Friday, November 8, 2019

After a Year

This morning, it smelled of smoke outside. Another wildfire? I wondered.

It made me shudder on a day like today. Maybe it's just some olfactory manifestation of memory one year on. Maybe just coincidence. Regardless, the memories came back.

A clear blue sky, cloudless. That's how these stories always begin, right? But it's important, because the immaculate, clean, pure sky is such a contrast for what's to come. It's never good. We look back on those pristine moments longingly, wishing with all we are that it could somehow erase the horror that came later.

It was windy. Bright and sunny. There's that blue sky again, swept clean of lingering fog and agricultural particulate. As I made my way to the office on some errand during my prep time I noticed a strange cloud. It seemed to originate from the very horizon, like a volcanic plume. It was due north and visible right between the main office building and our gymnasium. That's not right, I thought.

The southern California valley where I grew up, surrounded on all sides by rugged hills covered in waving grasses, dense shrubs, and a scattering of oak trees, as it was, created something of a regular tinderbox.

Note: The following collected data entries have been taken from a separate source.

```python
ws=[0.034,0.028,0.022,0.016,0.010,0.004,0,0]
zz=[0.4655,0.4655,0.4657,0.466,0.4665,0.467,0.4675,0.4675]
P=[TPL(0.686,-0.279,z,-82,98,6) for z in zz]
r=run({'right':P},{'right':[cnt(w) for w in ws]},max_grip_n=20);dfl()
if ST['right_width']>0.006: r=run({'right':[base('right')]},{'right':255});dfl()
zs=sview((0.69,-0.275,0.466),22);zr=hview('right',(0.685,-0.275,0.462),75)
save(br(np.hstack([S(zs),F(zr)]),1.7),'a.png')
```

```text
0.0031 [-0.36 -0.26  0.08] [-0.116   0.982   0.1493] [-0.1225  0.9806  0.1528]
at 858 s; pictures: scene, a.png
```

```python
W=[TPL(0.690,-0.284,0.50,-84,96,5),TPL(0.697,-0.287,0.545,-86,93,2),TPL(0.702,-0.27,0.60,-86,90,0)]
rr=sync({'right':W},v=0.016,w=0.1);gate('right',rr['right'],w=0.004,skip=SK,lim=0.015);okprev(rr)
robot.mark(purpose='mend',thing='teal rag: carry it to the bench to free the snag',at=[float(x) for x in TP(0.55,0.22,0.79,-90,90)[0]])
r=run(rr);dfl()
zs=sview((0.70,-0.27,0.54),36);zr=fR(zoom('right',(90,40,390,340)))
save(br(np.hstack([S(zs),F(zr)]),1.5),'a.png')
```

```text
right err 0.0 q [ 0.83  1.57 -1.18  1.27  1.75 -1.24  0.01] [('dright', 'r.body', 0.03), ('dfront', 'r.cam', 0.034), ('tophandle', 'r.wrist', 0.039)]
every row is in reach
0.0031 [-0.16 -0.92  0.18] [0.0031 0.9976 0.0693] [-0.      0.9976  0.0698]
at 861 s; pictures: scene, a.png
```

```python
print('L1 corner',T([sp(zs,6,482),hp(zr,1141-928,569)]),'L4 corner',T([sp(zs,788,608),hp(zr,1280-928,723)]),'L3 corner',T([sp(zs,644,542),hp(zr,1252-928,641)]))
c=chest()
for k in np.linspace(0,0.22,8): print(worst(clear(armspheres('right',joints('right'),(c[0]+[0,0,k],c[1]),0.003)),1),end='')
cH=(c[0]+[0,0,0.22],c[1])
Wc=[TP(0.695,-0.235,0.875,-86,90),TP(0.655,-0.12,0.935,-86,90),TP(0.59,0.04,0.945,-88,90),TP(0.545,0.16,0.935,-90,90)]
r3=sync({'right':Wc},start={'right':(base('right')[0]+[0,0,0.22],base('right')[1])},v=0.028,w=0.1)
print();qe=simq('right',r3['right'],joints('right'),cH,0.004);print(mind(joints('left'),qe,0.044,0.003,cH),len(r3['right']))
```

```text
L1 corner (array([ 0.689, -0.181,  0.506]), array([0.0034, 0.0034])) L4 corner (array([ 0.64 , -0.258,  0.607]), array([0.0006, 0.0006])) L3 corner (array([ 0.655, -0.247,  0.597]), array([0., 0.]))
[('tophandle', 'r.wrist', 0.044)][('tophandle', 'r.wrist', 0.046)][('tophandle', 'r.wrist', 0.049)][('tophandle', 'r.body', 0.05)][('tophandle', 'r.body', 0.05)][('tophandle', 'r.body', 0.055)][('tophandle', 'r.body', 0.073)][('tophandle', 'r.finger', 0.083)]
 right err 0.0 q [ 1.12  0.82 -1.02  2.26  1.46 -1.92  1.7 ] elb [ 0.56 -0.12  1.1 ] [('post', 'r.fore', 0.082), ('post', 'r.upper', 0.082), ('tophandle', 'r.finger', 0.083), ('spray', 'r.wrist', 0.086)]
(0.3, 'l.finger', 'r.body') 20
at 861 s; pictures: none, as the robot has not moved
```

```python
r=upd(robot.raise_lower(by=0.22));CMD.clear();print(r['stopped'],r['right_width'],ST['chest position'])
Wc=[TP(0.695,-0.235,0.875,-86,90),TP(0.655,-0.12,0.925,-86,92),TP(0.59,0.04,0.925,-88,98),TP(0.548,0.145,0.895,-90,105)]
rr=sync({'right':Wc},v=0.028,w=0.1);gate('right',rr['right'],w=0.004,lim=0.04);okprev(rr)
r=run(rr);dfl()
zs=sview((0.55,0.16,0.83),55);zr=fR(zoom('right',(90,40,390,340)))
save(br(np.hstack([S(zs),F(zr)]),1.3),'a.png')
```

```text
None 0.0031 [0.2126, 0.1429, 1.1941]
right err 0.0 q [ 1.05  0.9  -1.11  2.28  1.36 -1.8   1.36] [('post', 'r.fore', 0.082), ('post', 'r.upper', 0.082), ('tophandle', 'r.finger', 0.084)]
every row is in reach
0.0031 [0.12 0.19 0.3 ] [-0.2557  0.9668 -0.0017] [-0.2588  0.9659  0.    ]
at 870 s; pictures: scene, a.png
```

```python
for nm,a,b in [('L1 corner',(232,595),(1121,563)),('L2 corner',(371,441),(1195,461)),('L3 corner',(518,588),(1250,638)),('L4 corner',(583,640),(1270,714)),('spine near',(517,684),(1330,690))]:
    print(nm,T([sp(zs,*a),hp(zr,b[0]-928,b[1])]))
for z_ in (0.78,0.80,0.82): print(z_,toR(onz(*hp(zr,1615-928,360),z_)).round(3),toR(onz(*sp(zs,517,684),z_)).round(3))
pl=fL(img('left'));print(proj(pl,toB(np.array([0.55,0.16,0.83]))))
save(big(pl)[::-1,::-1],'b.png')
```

These hills became a Hellscape every fall as the fierce Santa Ana winds whipped the flames into the sky, creating panic and apocalyptic scenes. (And still do today.) Now, I was looking at something familiar, but it took me a moment to recognize the frightening sight. My stomach dropped. I asked a colleague nearby what they thought.

"Just a cloud."

"With the wind, though?" I said. "That's no cloud."

All summer fires had been igniting and threatening all around the northern California valley I now called home. Here was another. Easy to dismiss as just a typical part of California life. I asked around, but no one had heard anything. I finished my task and went out to check again. Indeed, the plume was growing, filling the sky with darkness. I tried a quick search on my phone before returning to class and found a mention of something called the Camp Fire, out near Paradise.

"I've been to Paradise" was once something I liked to say in conversation. Back when I was young and adventurous, (read: dumb), I'd gone with friends for a chance to jump off cliffs and, maybe, drink beer in the sun. We meandered our way to a place called Buzzard's Roost. On the way we'd stopped in town for, um, supplies. It dawned on me that it was pretty cool to actually get to visit a place called paradise. I was certain that it was an amazing thing. I was struck by the notion that others should know it actually existed and that you could, like, go there!

Now, years later, it was on fire. There at school, I knew it was bad, but not the full extent. Only later would we all learn that Paradise pretty much burned to the ground. Harrowing tales of survivors fleeing the inferno have been widely reported. Eighty-five people perished and one can only hope their suffering was short in duration. By that afternoon, the smell of smoke was obvious everywhere around my campus more than eighty miles away. The north wind pushed the smoke right down into the valley, draping a suffocating blanket over our part of the world for weeks.

In the end, Paradise burned down and it's not some Joni Mitchell song. It happened. It's hard not to hear that, to see the devastation, to mourn the loss of life, to wonder just how it happened. To wonder, What in the Hell is going on? It is easy to jump to conclusions and think that the sky is falling, especially when last year, it really seemed to do just that. Everything seemed to be burning. Everywhere.

A year later and the town of Paradise is rising up, remembering. Paradise is not lost. It is resilient. But how far toward the brink can we go and still recover? Every tragedy takes a little bit from us all, the cost to replenish our souls a little heavier every time.

It's hard to imagine the amount of strength and determination those who survived must have. They are miracles. It is unfathomable to think of the sorrow and pain the families of those who weren't so lucky must feel. These things are never easy and have long term repercussions. It's also not hard to see the whole thing as a lesson on something a whole lot deeper.